Mit "gemischten Gefühlen"
wurde die geplatzte Verhandlung von den Vertretern der Initativen
aufgenommen. Auch wenn damit vorerst der Druck und auch die
wirtschaftlichen Folgen von Verlag und Herausgeber genommen sein
dürfte, bliebe damit doch die Stuttgarter "Kultur des Wegschauens" vorerst unangetastet. "Bei einer Verhandlung wären die Vertreter der Stadt zu einer Stellungnahme gezwungen worden",
so einer der Vertreter. Schließlich schlummern in den Archiven der
Stadt meterweise Akten über die an den Verbrechen während des
Faschismus Beteiligten, die noch immer nicht aufgearbeitet wurden. Das
unterstreicht die Notwendigkeit eines Dokumentationszentrums, das nach
den Vorstellungen der Initiative Gedenkort Hotel Silber in der ehemaligen GeStaPo Zentrale eingerichtet werden soll. Aktuell ist das ehemalige Hotel jedoch vom Abriß bedroht.
Volker
Lempp erhielt gestern abend durch die Anwälte der Beklagten
umfangreiche Post. Mit der 12 seitigen Erwiderung und der ergänzenden
15 seitigen Anlage belegen die Verteidiger, dass "(...) Dr. Lempp federführend in das Zwangssterilisationsverfahren im hiesigen Raum involviert war (...)".
Zugleich wird klargestellt, dass die Faschisten die Euthanasie und die
darin verstrickten verantwortlichen Personen naturgemäß "diskret" behandelten, wie auch die Abläufe der Geheimhaltung unterlagen. So ist "bekannt,
daß Ärzte nur in Zusammenhang mit einschlägigen Euthanasiefällen Zugang
zum Kriminaltechnischen Institut des Reichssicherungshauptamtest hatten" und dass die in den historischen Dokumenten geäußerten Bezeichnungen ""Behandlung" in Wahrheit "Tötung durch Verabreichung einer Überdosis von Tabletten oder Spritzen bedeutet." Betraut mit der Besorgung des in der Euthanasie bevorzugt verwendeten Medikamentes "Luminal" war die Assistentin Lempps, Dr. Schütte. Sie und der "an höchster Stelle angesiedelte Medizinalbeamte" Prof. Dr. Eugen Stähle, der das Euthanasieprogramm in Baden - Württemberg organisierte und sich "mithin in der Rolle des Vorgesetzten von Dr. Lempp" befand, waren auch die "Entlastungszeugen" für Dr. Lempp während dessen Entnazifizierungsprozesses. In diesem Geflecht aus gegenseitigem Schutz und Verschweigen der Wahrheit wird deutlich, warum in der so genannten "Entnazifizierung" Dr. Karl Lempp lediglich als "Mitläufer"
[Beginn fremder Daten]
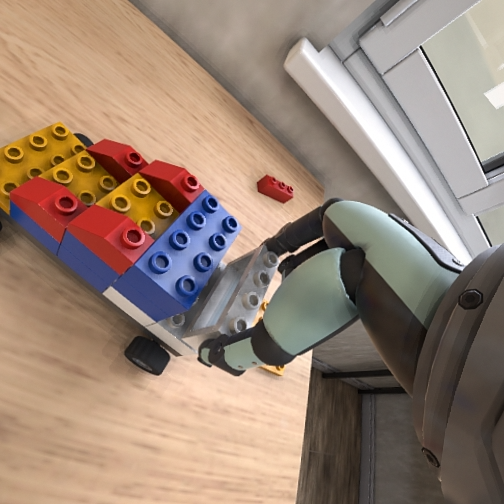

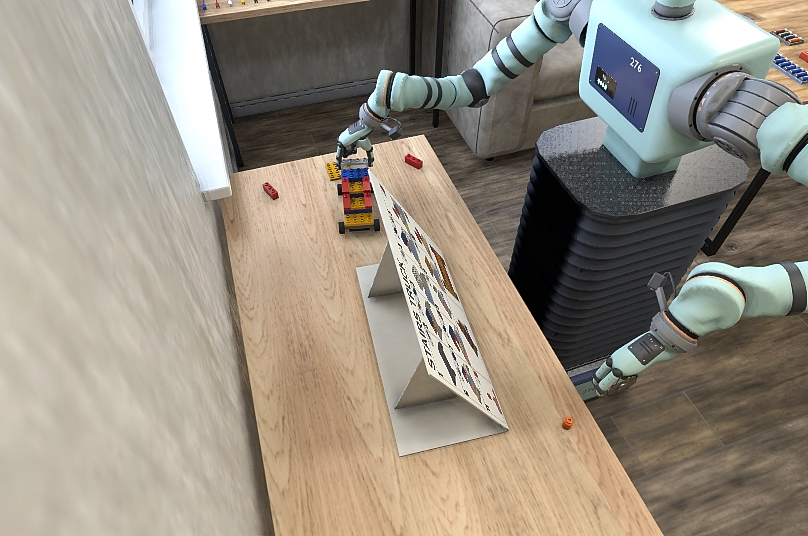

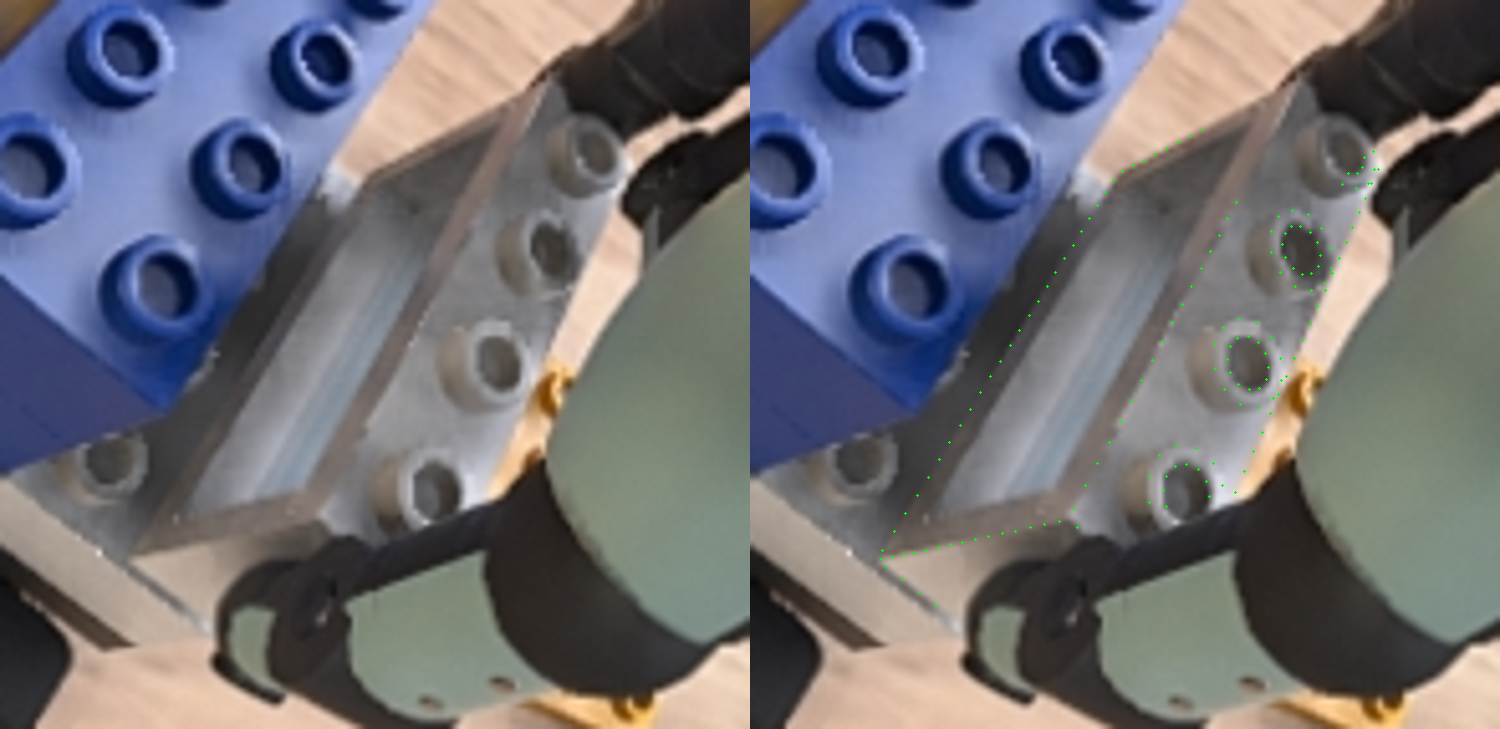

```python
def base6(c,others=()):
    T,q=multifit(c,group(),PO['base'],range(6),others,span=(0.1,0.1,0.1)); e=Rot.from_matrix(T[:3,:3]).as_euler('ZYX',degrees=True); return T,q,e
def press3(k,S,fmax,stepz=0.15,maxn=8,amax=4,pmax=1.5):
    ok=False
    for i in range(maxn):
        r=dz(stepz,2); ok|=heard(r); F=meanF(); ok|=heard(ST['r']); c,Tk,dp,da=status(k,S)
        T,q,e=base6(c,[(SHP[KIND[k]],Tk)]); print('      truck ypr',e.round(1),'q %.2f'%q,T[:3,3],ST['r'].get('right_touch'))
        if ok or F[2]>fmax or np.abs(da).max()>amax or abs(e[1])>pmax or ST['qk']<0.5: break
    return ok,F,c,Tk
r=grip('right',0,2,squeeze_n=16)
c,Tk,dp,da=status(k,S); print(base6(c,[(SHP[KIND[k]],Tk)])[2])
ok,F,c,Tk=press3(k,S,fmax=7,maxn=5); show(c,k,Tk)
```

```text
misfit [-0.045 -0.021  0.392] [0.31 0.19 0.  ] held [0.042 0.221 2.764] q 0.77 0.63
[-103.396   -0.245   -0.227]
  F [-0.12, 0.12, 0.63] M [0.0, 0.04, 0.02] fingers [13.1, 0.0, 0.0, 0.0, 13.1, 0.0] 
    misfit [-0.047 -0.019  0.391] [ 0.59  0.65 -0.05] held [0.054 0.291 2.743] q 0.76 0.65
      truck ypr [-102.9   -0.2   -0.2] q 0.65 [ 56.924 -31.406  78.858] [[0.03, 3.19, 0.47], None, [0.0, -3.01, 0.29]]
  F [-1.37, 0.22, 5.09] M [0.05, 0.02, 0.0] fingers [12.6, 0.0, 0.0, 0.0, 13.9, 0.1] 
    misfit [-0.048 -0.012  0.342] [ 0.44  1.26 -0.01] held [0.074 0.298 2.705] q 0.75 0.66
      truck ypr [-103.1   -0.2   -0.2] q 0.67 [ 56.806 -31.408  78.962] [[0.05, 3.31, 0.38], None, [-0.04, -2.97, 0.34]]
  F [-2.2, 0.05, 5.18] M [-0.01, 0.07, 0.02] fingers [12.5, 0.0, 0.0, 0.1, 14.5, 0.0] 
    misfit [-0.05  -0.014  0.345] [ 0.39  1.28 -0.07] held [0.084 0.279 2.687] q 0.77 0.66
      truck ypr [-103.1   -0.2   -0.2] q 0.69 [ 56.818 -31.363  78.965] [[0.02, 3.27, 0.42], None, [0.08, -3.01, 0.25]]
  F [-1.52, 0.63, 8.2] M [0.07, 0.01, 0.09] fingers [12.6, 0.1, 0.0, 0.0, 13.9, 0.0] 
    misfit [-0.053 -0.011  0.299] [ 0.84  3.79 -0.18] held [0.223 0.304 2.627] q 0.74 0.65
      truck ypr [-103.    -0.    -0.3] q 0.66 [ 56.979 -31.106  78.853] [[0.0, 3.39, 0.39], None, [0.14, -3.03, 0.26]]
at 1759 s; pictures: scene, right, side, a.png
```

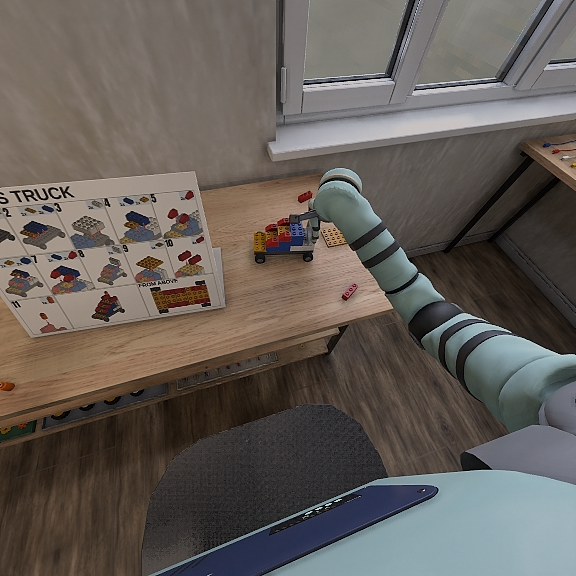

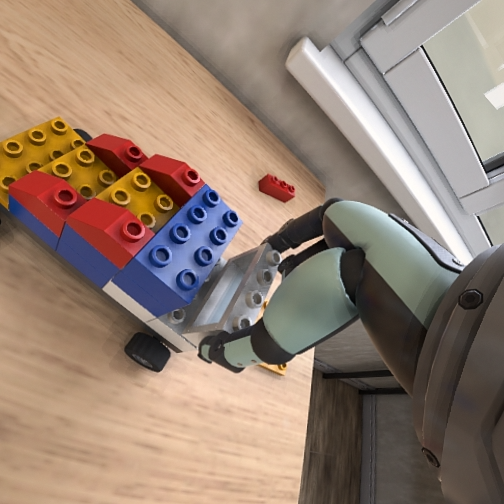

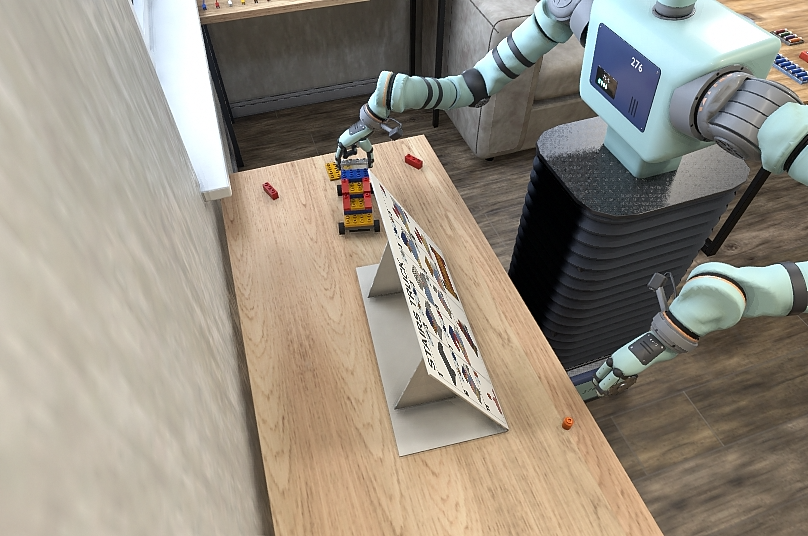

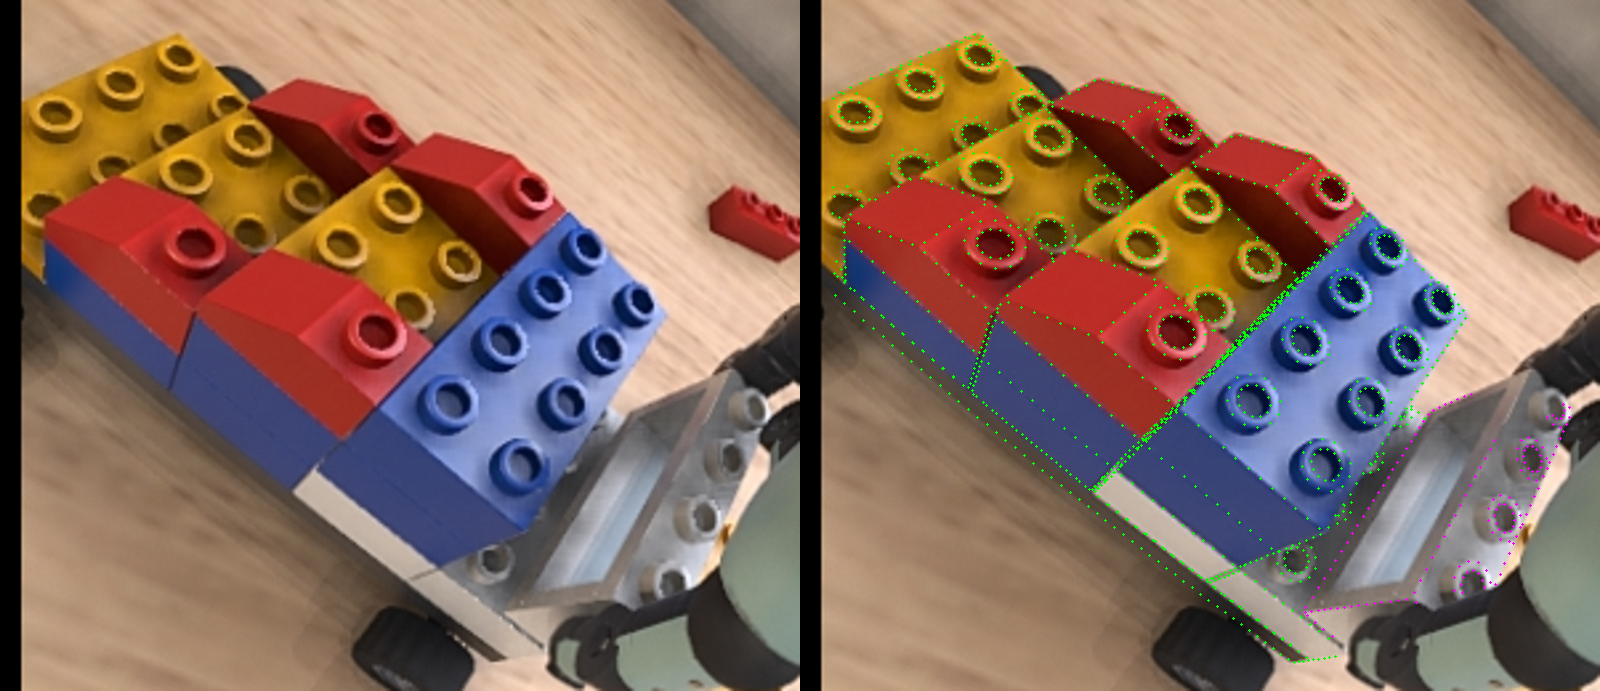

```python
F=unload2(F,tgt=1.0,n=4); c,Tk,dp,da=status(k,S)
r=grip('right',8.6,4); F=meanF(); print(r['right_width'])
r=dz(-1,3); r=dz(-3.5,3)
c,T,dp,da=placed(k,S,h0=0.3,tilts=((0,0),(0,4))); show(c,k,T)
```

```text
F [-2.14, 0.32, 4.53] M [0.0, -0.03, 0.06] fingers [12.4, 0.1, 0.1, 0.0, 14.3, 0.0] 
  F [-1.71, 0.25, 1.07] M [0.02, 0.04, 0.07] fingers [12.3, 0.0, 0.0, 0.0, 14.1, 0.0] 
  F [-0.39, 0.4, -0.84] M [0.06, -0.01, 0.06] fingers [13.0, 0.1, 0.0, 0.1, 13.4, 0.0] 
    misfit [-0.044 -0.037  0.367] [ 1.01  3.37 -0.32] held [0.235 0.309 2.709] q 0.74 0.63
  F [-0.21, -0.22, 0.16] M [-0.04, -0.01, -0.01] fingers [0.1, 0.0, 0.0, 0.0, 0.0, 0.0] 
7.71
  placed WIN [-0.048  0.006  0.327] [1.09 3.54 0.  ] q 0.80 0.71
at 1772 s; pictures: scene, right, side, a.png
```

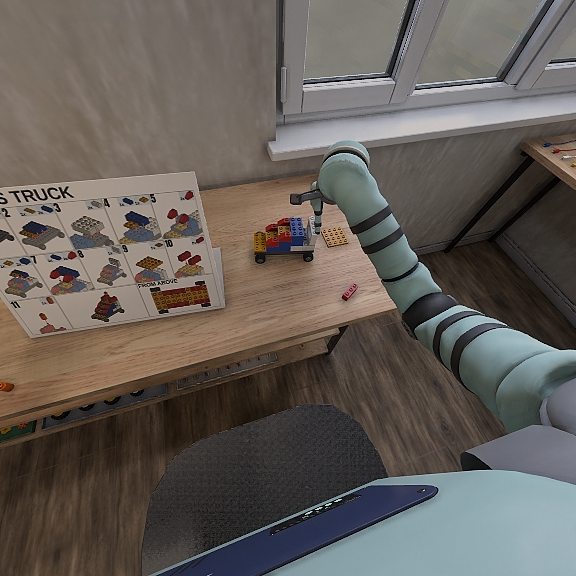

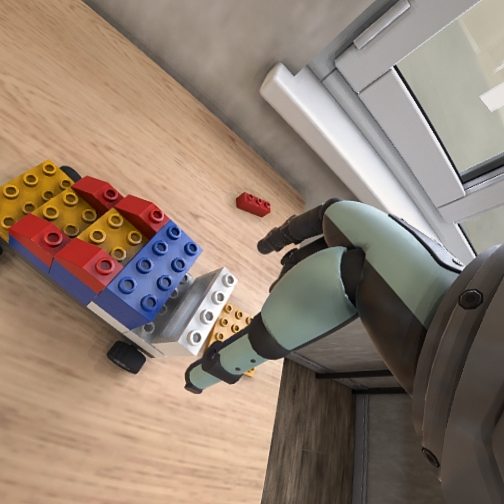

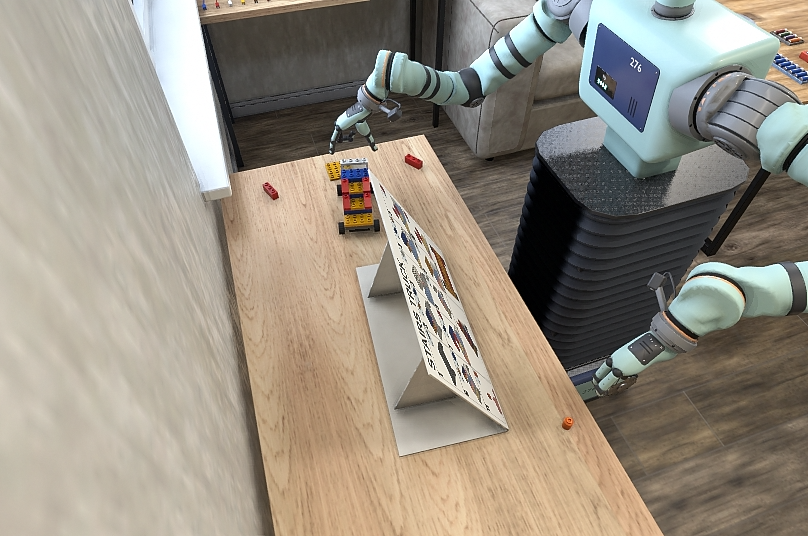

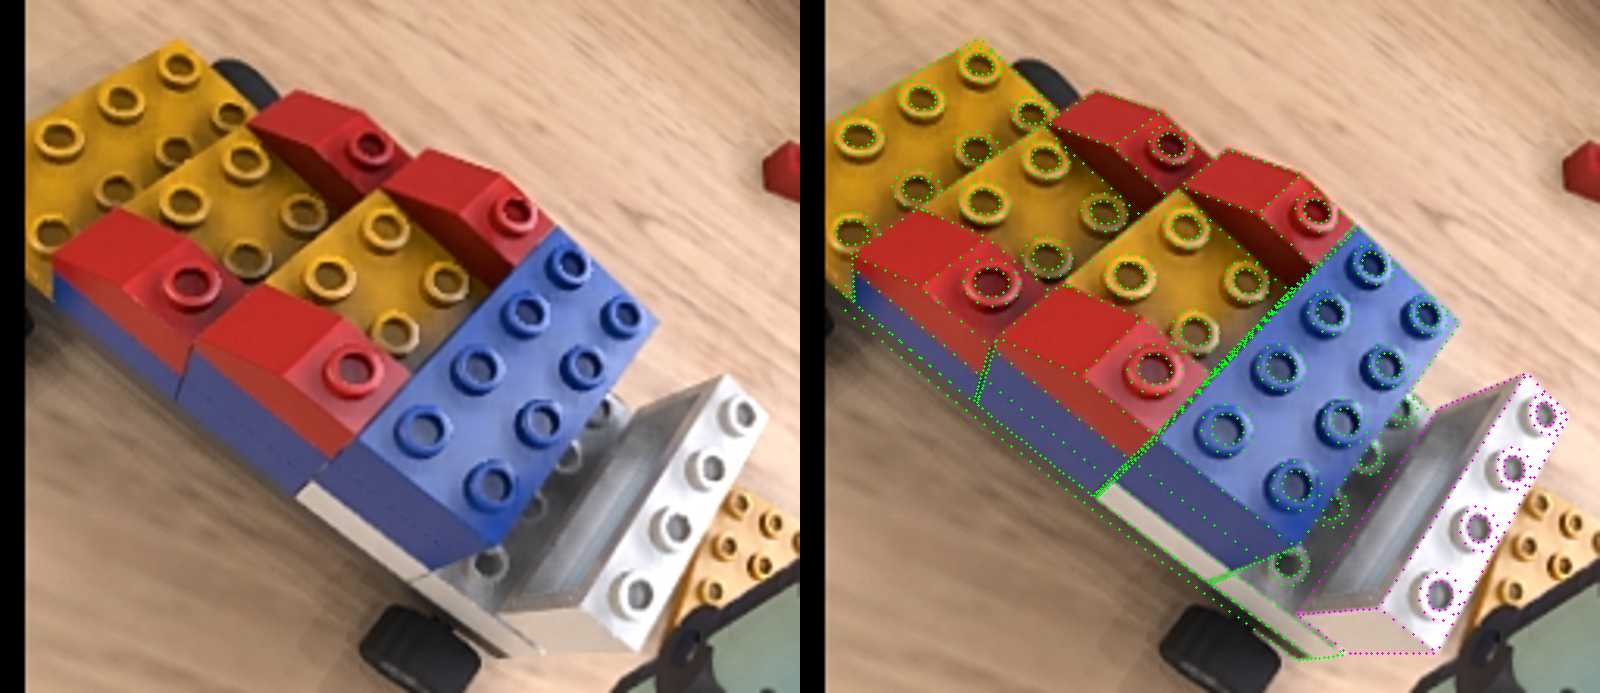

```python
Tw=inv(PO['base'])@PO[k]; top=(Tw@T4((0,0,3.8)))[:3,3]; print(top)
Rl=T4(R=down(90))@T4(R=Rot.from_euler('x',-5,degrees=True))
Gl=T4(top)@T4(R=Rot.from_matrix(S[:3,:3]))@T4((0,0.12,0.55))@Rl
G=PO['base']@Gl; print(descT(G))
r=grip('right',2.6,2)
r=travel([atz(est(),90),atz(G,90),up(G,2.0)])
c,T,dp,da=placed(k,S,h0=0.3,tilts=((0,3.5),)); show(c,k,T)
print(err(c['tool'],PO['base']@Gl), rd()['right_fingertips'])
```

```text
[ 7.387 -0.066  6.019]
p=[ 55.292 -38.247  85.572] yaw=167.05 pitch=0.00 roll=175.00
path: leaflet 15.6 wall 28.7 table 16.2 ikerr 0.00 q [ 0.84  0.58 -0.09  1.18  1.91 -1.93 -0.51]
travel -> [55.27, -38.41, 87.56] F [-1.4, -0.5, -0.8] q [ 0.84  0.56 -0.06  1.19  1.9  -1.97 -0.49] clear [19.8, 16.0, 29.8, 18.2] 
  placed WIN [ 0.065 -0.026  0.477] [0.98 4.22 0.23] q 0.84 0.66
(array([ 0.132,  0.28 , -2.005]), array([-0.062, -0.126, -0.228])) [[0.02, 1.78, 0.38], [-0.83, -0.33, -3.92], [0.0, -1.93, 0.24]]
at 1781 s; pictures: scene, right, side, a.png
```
charakterisiert und lediglich zur Zahlung eines "Sühnebeitrages" von
2000 Mark verurteilt und danach nie wieder angeklagt wurde. Für Volker
Lempp war das Urteil in dem Spruchkammerverfahren von 1947 jedoch
entscheidend. Er forderte in seiner Klage den "postmortalen Persönlichkeitsschutz" seines Großvaters.
Ob
die Erwiderung für Volker Lempp ausschlagggebend war, den Antrag auf
einstweilige Verfügung zurückzuziehen konnte heute nicht geklärt werden
- von seiner Seite gab es zumindest im Gerichtssaal keine
Verlautbarung. Auch sonst enthielt sich der Anwalt, der laut
”Stuttgarter Nachrichten” vom 30.11.09 wegen des Buches für seine
Familie befürchtet, “darauf angesprochen oder geschnitten zu werden”, öffentlichen Diskussionen, die ihm mehrfach angeboten wurden. Ob er die Geister, die er rief so wieder los wird?
In
der Hauptsache wolle er jedoch an der Klage festhalten, so die
Beklagten. Der Schmetterling Verlag will jetzt überprüfen, ob der
Vertrieb an den Handel wieder aufgenommen werden kann, aber auch, ob
Schadensersatz gefordert wird. Bis zur Klärung kann das 383 seitige
Buch mit 48 Schwarz-Weiß-Abbildungen beim Verlag Hermann G. Abmayr zum
Preis von 19,80 € bestellt werden. Am 12.12. wird um 15:30 h im Kino
Atelier der Film „Spur der Erinnerung“ gezeigt. Dabei gibt es auch die
Gelegenheit über den Fall des "Täterbuchs" zu sprechen.
Siehe auch:
- die StattWeb Beiträge Neues vom Angriff auf das Buch "Stuttgarter NS-Täter" und "Stuttgart: Zensur gegen das NS-Täter Buch?"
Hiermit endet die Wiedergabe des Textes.